La historia es enredosamente simple: Don es un hombre divorciado con dos hijos naturales y uno adoptado que vive actualmente con su pareja actual, la exmejor amiga de su exmujer. Todos se reúnen para la boda del hijo adoptado, a la que también asistirá la madre biológica del mismo y su hija. El problema es que estas son profundamente católicas y contrarias al divorcio, por lo que el joven, temiendo decepcionarlas, pide a sus padres adoptivos que finjan que siguen casados, con los equívocos, complicaciones y alborotos que ello conlleva (dato curioso: la madre biológica es colombiana y no sabe ni papa de inglés;  en la versión española,  para mantener los chistes derivados de los problemas de idioma, la han convertido en brasileña y todos tan contentos).

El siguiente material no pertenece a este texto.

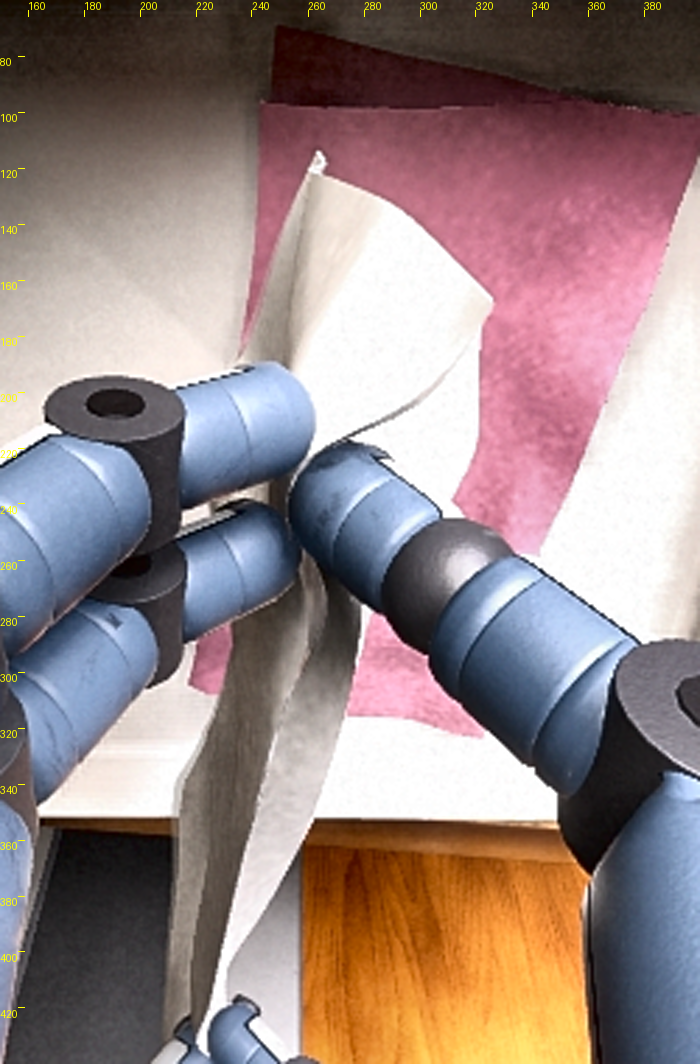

Como ya he dicho, el punto fuerte de la película es el reparto, siguiendo el esquema antes mencionado. Así,  tenemos a tres actores de sobrada calidad como son Robert DeNiro como el patriarca de la familia, Diane Keaton como se exmujer y Susan Sarandon como su pareja actual. Para la pareja enamorada tenemos a Ben Barnes (El retrato de Dorian Grey, Las Crónicas de Narnia: El príncipe Caspian)) y Amanda Seyfild (Mamma mia, Los Miserables) y los dos hermanos restantes son Tobey Grape (Spiderman 3) y Katherine Heigh (Anatomia de Grey y varias comedietas insulsas a cual peor). Y el secundario cómico lo compone el últimamente olvidado Robin Williams. Un reparto de lujo que conforman la mejor (y casi única) excusa para acercarse a una película de buenas intenciones y sonrisa fácil, pero que no llega a conseguir una carcajada abierta en ningún momento y a la que se le echa de menos un poco más de mala baba y diálogos más brillantes. Todo lo que sucede termina siendo completamente previsible,  con un final obligatoriamente feliz, perdonándose todos a todos y más contentos que unas monas. Pero teniendo en cuenta que eso es justamente lo que se espera de una película así, pues sería tonto sentirnos engañados o decepcionados.

Aceptemos esta lujosa invitación de boda, pasémoslo distraídamente bien un par de horas y olvidémosla al volver al mundo real. No hay que pedirle más.